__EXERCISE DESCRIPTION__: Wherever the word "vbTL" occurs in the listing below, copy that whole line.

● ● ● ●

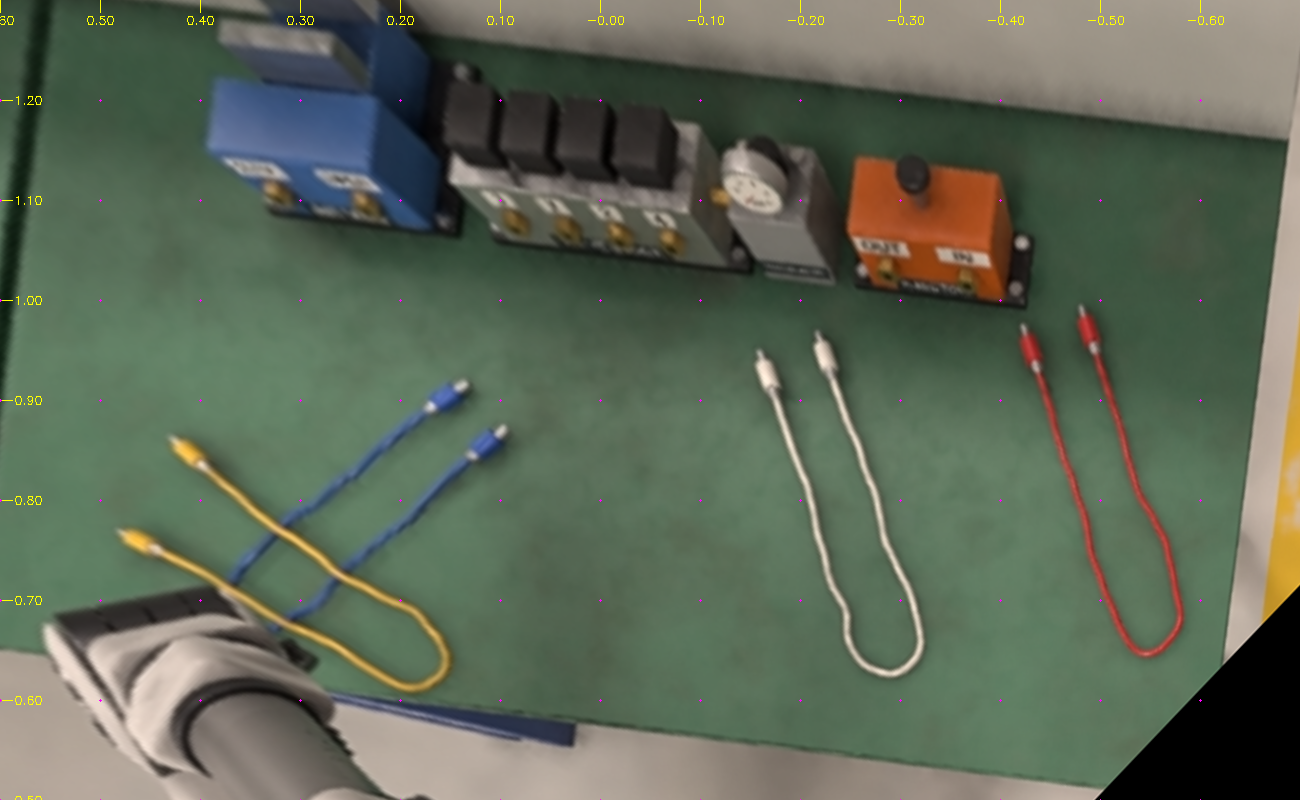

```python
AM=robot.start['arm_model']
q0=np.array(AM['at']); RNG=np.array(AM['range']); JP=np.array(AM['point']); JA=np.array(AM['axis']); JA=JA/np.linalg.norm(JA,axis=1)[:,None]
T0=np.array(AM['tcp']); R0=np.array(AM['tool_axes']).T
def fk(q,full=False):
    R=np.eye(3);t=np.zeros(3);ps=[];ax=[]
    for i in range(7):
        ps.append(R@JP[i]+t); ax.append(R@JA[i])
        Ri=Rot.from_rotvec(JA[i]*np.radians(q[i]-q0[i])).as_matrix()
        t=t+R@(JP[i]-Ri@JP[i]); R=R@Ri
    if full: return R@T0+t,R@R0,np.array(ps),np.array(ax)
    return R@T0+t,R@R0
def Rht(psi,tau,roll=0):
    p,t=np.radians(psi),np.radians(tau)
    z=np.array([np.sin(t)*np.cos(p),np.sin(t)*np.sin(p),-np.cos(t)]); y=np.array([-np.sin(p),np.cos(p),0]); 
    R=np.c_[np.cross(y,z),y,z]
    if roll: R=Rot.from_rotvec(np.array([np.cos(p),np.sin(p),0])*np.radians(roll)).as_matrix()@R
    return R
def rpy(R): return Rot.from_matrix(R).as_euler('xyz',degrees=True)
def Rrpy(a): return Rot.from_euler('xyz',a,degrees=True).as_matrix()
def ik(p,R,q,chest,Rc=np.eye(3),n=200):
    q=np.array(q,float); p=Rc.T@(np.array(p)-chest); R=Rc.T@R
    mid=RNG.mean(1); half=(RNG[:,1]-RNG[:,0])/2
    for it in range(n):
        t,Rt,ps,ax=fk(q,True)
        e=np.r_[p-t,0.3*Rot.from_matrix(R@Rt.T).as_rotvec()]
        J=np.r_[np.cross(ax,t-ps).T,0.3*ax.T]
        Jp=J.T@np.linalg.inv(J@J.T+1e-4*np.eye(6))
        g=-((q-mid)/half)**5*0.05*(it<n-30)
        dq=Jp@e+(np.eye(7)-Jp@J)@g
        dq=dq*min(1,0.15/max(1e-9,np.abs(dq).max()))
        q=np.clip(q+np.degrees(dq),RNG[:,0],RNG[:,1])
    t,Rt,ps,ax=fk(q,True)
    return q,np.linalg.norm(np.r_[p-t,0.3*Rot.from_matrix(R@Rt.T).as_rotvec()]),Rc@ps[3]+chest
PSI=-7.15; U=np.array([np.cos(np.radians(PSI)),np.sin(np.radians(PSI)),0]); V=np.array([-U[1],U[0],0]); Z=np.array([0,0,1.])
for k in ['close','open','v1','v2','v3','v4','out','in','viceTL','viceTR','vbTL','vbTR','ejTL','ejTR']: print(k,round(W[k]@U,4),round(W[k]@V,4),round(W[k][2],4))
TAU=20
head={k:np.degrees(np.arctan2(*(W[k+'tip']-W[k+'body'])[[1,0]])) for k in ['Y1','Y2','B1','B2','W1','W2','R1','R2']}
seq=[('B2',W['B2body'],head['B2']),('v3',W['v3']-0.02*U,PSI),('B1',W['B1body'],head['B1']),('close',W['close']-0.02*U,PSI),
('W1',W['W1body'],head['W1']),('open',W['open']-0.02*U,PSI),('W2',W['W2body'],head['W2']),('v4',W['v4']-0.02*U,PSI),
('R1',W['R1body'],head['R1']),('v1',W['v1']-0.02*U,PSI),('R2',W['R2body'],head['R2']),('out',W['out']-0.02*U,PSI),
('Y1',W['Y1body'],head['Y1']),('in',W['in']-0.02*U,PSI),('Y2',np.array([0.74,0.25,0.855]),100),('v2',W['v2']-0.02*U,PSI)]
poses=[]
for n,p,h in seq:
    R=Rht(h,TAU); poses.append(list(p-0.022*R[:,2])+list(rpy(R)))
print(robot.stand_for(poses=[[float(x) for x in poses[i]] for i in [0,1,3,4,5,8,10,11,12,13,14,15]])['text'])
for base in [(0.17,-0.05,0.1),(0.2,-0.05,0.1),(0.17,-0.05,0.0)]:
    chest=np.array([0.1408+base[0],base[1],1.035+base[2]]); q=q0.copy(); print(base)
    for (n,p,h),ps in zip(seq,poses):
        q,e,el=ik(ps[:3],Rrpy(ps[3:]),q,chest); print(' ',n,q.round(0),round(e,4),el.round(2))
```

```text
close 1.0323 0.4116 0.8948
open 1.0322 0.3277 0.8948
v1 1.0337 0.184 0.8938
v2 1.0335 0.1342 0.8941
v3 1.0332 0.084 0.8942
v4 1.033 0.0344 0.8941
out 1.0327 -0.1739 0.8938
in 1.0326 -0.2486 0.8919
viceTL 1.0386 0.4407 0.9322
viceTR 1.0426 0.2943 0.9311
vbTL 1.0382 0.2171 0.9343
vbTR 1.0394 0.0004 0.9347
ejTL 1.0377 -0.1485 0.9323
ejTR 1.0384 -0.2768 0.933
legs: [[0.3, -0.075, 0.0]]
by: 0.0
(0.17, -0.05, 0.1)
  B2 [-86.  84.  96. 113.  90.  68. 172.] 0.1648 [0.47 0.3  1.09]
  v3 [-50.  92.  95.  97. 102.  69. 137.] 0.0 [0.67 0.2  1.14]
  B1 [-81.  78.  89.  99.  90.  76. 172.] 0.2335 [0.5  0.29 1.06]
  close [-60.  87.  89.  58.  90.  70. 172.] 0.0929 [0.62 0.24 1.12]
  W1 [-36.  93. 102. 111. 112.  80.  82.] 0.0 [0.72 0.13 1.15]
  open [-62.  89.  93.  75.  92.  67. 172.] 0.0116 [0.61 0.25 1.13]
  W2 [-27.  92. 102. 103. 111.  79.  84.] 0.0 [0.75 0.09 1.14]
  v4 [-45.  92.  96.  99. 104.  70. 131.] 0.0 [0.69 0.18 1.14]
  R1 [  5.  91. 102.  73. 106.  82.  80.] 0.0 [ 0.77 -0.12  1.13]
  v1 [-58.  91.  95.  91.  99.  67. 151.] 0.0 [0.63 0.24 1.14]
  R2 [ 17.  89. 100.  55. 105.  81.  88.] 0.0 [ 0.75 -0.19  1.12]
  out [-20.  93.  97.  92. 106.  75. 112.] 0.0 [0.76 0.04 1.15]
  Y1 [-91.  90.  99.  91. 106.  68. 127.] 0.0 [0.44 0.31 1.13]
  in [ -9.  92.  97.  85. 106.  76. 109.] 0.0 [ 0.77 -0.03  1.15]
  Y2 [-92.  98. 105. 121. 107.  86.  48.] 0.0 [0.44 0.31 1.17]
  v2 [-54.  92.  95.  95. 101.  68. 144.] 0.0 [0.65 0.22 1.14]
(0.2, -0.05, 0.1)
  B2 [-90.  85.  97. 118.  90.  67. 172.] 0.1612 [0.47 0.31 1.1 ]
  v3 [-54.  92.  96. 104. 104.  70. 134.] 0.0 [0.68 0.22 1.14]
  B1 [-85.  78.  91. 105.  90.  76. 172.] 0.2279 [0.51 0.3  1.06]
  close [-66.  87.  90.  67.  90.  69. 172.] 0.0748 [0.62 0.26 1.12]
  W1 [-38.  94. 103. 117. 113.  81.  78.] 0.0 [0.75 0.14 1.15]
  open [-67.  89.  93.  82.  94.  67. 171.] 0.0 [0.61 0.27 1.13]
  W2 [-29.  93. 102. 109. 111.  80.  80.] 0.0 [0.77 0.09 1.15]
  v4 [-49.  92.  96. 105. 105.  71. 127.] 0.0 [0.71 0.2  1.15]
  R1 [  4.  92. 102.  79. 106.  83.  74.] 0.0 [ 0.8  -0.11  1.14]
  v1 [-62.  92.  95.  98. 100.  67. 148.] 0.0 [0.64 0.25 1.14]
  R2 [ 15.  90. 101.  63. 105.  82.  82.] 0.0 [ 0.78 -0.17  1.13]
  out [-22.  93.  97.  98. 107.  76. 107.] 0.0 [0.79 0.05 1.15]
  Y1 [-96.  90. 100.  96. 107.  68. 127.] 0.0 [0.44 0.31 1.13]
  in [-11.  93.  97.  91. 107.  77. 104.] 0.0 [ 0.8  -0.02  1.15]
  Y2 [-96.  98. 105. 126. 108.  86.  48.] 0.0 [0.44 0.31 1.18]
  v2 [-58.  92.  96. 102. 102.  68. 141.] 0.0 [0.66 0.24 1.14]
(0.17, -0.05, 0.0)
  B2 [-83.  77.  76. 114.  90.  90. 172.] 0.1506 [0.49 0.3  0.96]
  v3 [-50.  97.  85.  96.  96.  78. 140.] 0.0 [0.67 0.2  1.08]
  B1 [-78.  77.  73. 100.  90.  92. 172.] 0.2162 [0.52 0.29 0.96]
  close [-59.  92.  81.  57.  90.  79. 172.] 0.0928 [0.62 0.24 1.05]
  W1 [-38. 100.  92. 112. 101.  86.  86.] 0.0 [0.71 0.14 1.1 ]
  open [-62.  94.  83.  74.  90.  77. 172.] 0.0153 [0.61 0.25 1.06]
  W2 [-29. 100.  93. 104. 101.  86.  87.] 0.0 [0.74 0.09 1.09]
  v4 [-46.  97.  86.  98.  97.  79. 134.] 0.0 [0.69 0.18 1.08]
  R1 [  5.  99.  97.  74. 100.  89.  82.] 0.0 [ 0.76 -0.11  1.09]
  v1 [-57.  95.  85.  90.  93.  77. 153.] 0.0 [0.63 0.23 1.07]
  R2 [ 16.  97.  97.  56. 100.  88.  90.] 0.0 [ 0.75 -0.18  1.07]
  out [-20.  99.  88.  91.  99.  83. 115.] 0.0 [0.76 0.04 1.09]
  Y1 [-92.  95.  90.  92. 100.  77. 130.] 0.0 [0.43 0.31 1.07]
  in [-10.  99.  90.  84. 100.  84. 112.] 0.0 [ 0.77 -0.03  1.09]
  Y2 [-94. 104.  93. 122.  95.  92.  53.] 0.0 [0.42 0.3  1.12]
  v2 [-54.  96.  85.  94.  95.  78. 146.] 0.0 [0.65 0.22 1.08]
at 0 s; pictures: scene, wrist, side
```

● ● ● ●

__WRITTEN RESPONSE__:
for k in ['close','open','v1','v2','v3','v4','out','in','viceTL','viceTR','vbTL','vbTR','ejTL','ejTR']: print(k,round(W[k]@U,4),round(W[k]@V,4),round(W[k][2],4))
vbTL 1.0382 0.2171 0.9343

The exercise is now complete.